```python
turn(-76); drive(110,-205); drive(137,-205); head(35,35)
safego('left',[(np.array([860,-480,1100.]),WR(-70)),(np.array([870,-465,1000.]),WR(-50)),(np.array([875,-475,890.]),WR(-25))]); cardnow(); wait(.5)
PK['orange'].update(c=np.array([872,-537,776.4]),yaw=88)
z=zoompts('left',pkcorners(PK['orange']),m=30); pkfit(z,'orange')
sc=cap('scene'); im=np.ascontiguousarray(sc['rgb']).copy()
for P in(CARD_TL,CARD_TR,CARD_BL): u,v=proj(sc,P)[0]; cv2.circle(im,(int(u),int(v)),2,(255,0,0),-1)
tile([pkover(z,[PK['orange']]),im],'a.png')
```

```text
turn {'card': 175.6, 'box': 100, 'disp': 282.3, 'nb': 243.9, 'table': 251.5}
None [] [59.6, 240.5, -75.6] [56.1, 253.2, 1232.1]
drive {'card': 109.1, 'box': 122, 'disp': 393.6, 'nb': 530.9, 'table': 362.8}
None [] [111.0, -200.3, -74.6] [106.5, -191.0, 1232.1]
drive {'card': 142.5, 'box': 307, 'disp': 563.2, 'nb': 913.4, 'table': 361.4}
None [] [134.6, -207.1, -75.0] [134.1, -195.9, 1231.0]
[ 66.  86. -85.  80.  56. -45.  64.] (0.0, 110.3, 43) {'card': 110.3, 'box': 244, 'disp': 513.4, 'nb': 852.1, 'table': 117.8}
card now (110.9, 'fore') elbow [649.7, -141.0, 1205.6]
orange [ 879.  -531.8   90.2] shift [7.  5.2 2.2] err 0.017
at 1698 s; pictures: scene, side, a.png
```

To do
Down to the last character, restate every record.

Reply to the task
```python
turn(-76); drive(110,-205); drive(137,-205); head(35,35)
safego('left',[(np.array([860,-480,1100.]),WR(-70)),(np.array([870,-465,1000.]),WR(-50)),(np.array([875,-475,890.]),WR(-25))]); cardnow(); wait(.5)
PK['orange'].update(c=np.array([872,-537,776.4]),yaw=88)
z=zoompts('left',pkcorners(PK['orange']),m=30); pkfit(z,'orange')
sc=cap('scene'); im=np.ascontiguousarray(sc['rgb']).copy()
for P in(CARD_TL,CARD_TR,CARD_BL): u,v=proj(sc,P)[0]; cv2.circle(im,(int(u),int(v)),2,(255,0,0),-1)
tile([pkover(z,[PK['orange']]),im],'a.png')
```

```text
turn {'card': 175.6, 'box': 100, 'disp': 282.3, 'nb': 243.9, 'table': 251.5}
None [] [59.6, 240.5, -75.6] [56.1, 253.2, 1232.1]
drive {'card': 109.1, 'box': 122, 'disp': 393.6, 'nb': 530.9, 'table': 362.8}
None [] [111.0, -200.3, -74.6] [106.5, -191.0, 1232.1]
drive {'card': 142.5, 'box': 307, 'disp': 563.2, 'nb': 913.4, 'table': 361.4}
None [] [134.6, -207.1, -75.0] [134.1, -195.9, 1231.0]
[ 66.  86. -85.  80.  56. -45.  64.] (0.0, 110.3, 43) {'card': 110.3, 'box': 244, 'disp': 513.4, 'nb': 852.1, 'table': 117.8}
card now (110.9, 'fore') elbow [649.7, -141.0, 1205.6]
orange [ 879.  -531.8   90.2] shift [7.  5.2 2.2] err 0.017
at 1698 s; pictures: scene, side, a.png
```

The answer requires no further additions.